Members of the National Indigenous Congress (CNI), as well as leaders of
the opposition Party of the Democratic Revolution (PRD), were quick to
lash out at the president's remarks. CNI members Melquiades Rosas
Blanco, Abelardo Rodriguez, and Marcelino Diaz de Jesus said that it is
Zedillo's job--not that of the Zapatistas--"to create the conditions for
a resumption of the dialogue with the EZLN", and that the next step for
the government must be that of "giving public signals in order to
recuperate lost confidence, since it has been the government which has
placed all the obstacles" toward peace in Chiapas.
PRD deputy Cuauhtemoc Sandoval, meanwhile, added that the statements of
the Mexican president in Chicago "is more a message designed to
strengthen Zedillo's image in the exterior, than it is a true sign of
political will toward pacification in Chiapas."
"One should not forget", said Sandoval, "that the dialogue with the
Zapatista Army of National Liberation was broken by Zedillo himself, in
the manner in which the government first said it would accept the
initiative to be drafted by the COCOPA, and then refused to sign or to
support that valiant initiative which the members of the COCOPA drafted
by consensus".
COCOPA member Juan Guerra also responded to the President's declarations,
insisting that by limiting basic issues for negotiation, "what the
government is doing is making a call to dialogue, but without wanting to
negotiate".
FOUR MEMBERS OF PAZ Y JUSTICIA ASSASSINATED IN NORTHERN CHIAPAS
Four members of the PRI-backed paramilitary group Paz y Justicia were
killed and at least one seriously wounded last week in the northern
Chiapas municipalities of Tila and Sabanilla, during three separate
ambushes carried out between July 21st and July 23rd.
According to police reports, the first attack was carried out "by heavily
armed men" at 2:00 in the afternoon on July 21st near the community of
Masoja Grande, in the municipality of Tila, killing Paz y Justicia
secretary Santiago Sanchez Torres, the leader in charge of organization
for the paramilitary group.
At 5:00pm on the same day, Bersain Vazquez Cruz--son of one of the top
leaders of Paz y Justicia--was killed in a similar attack near the town
of Pasija de Morelos, as he was traveling to the municipal center of Tila.
Two days later, near the community of Buena Vista (in Sabanilla), Paz y
Justicia members Elvira Mendoza Perez and Mateo Martinez Lopez were
killed in yet another ambush, while Jose Luis Juarez was seriously wounded.
While the local authorities have accused Zapatista sympathizers of having
planned and carried out the killings, many civilian Zapatistas insist
that the assassinations were carried out by Paz y Justicia itself, either
because they want an excuse to provoke new clashes between the
paramilitary group and the Zapatistas, or simply as a result of an
ongoing internal power struggle within the organization (the father of
Bersain Vazquez Cruz, for example, has been heavily criticized by others
within the organization for having adopted a posture toward negotiation
and reconciliation in the northern zone).
Regardless of who actually was responsible for the attacks, Paz y
Justicia has threatened "revenge" from the PRD and Zapatista communities
in northern Chiapas, insisting that "for every dead PRI militant, five
Zapatistas will be buried".
Meanwhile, one of the remaining leaders of Paz y Justicia--Marco Albino
Torres--has gone before the authorities to formally accuse his own niece,
Gloria Maria Torres Lopez, of having planned the assassinations of the
four militants of the paramilitary group.

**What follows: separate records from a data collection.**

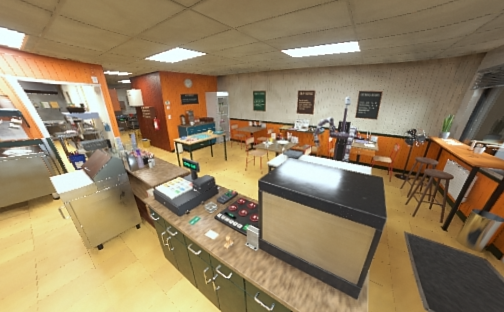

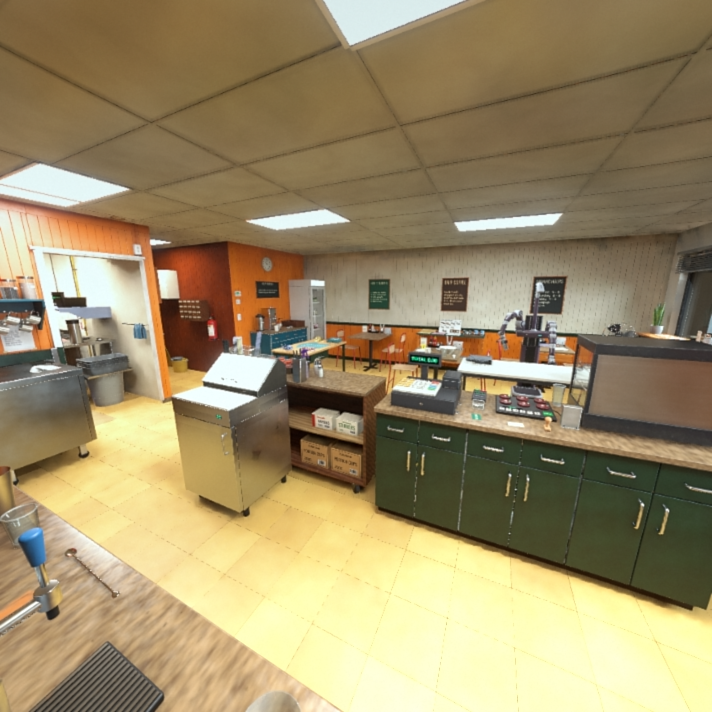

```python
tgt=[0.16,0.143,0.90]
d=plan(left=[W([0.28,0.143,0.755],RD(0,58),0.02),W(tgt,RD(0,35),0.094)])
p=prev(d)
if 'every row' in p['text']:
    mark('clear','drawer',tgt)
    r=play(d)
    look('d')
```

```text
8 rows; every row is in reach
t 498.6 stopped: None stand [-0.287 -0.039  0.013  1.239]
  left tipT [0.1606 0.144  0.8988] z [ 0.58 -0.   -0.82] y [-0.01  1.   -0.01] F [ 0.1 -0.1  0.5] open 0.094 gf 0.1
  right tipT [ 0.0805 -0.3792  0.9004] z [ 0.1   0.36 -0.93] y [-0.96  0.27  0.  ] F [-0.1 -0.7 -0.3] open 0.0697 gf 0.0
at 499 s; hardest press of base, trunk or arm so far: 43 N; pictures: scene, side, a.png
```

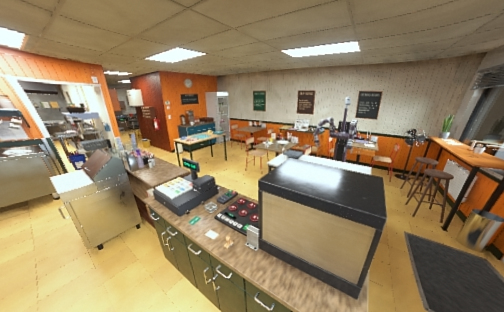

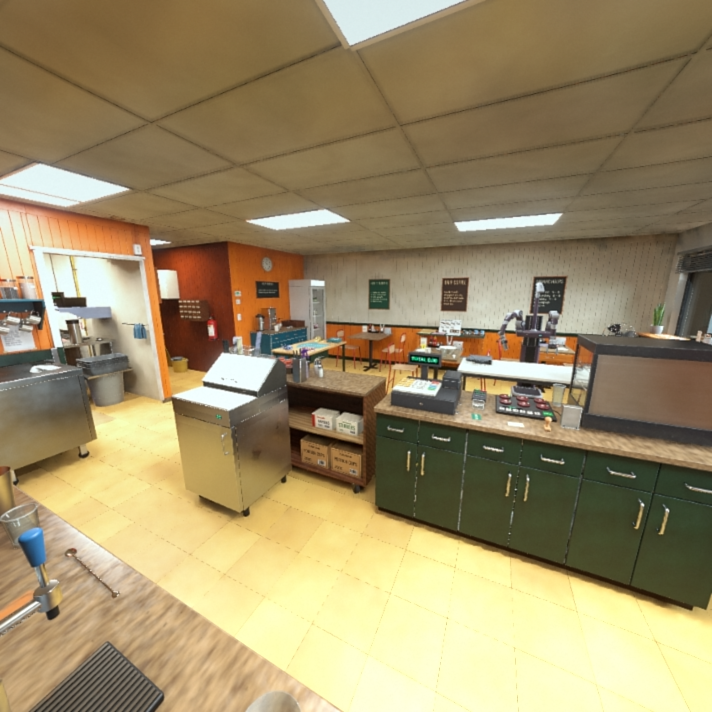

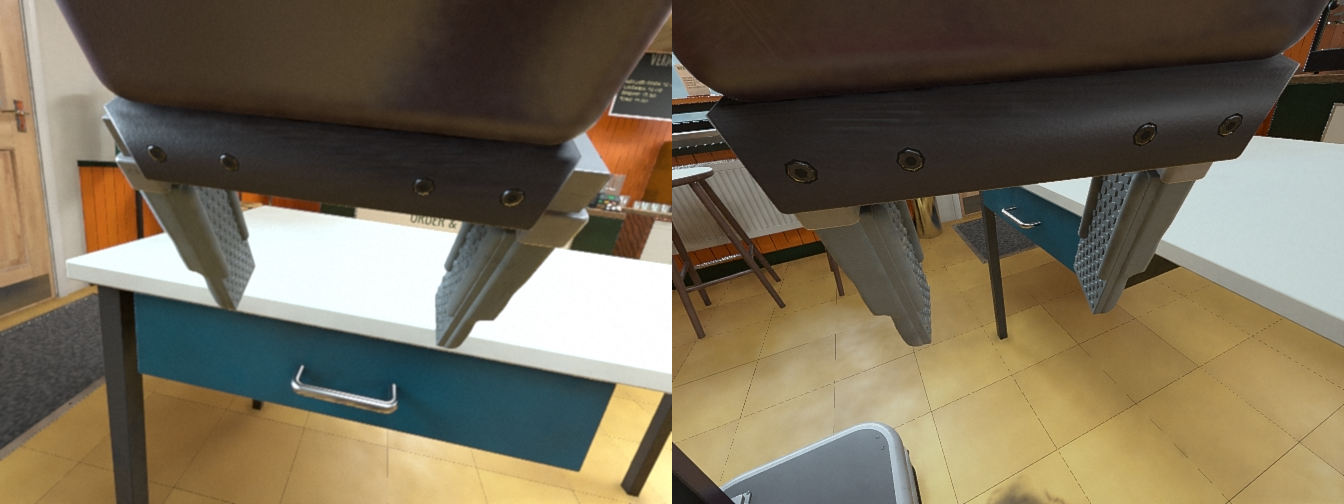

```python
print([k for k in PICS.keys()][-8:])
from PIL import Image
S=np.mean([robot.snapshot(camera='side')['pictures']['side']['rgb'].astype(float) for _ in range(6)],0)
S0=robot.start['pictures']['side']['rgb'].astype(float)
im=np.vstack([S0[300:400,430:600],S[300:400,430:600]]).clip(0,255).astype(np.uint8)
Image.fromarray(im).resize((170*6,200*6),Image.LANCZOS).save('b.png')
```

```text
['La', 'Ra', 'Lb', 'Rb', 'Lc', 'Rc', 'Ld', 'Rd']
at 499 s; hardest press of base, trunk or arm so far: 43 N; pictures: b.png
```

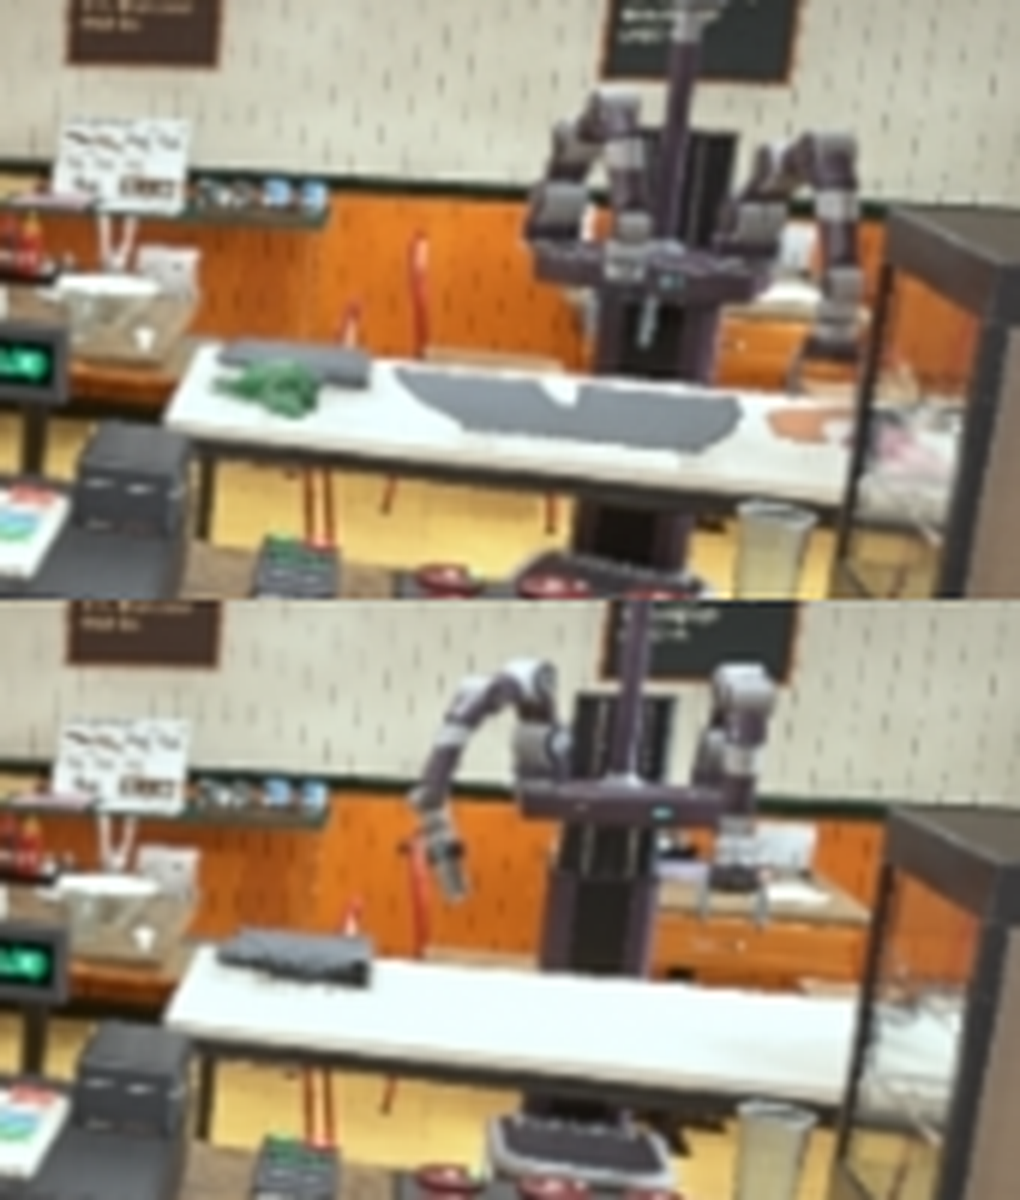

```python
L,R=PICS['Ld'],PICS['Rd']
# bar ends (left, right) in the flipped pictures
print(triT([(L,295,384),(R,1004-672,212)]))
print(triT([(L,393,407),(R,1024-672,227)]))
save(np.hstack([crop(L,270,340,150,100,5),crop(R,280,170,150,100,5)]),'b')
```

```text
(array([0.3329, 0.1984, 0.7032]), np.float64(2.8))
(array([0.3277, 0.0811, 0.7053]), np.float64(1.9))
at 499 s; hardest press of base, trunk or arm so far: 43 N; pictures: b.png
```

The state Attorney General's
office has since also issued statements to the press accusing Torres
Lopez of being behind the killings--as well as having been trained as a
guerrilla leader by Michio Kawamura in the Peten region of Guatemala.
However, Gloria Torres--a PRD militant originally from the community of
Masoja Grande--was in Tuxtla Gutierrez at the time of the killings, as
one of the leaders of the displaced Chol families who spent nearly ninety
days in peaceful protest at the governor's palace in order to demand
justice for their communities.
"They are blaming me for the murder of Santiago Sanchez Torres, but it is
nothing but a lie; I haven't been to Tila in more than three months, nor
do I organize armed groups", said Gloria. "I haven't left the protests.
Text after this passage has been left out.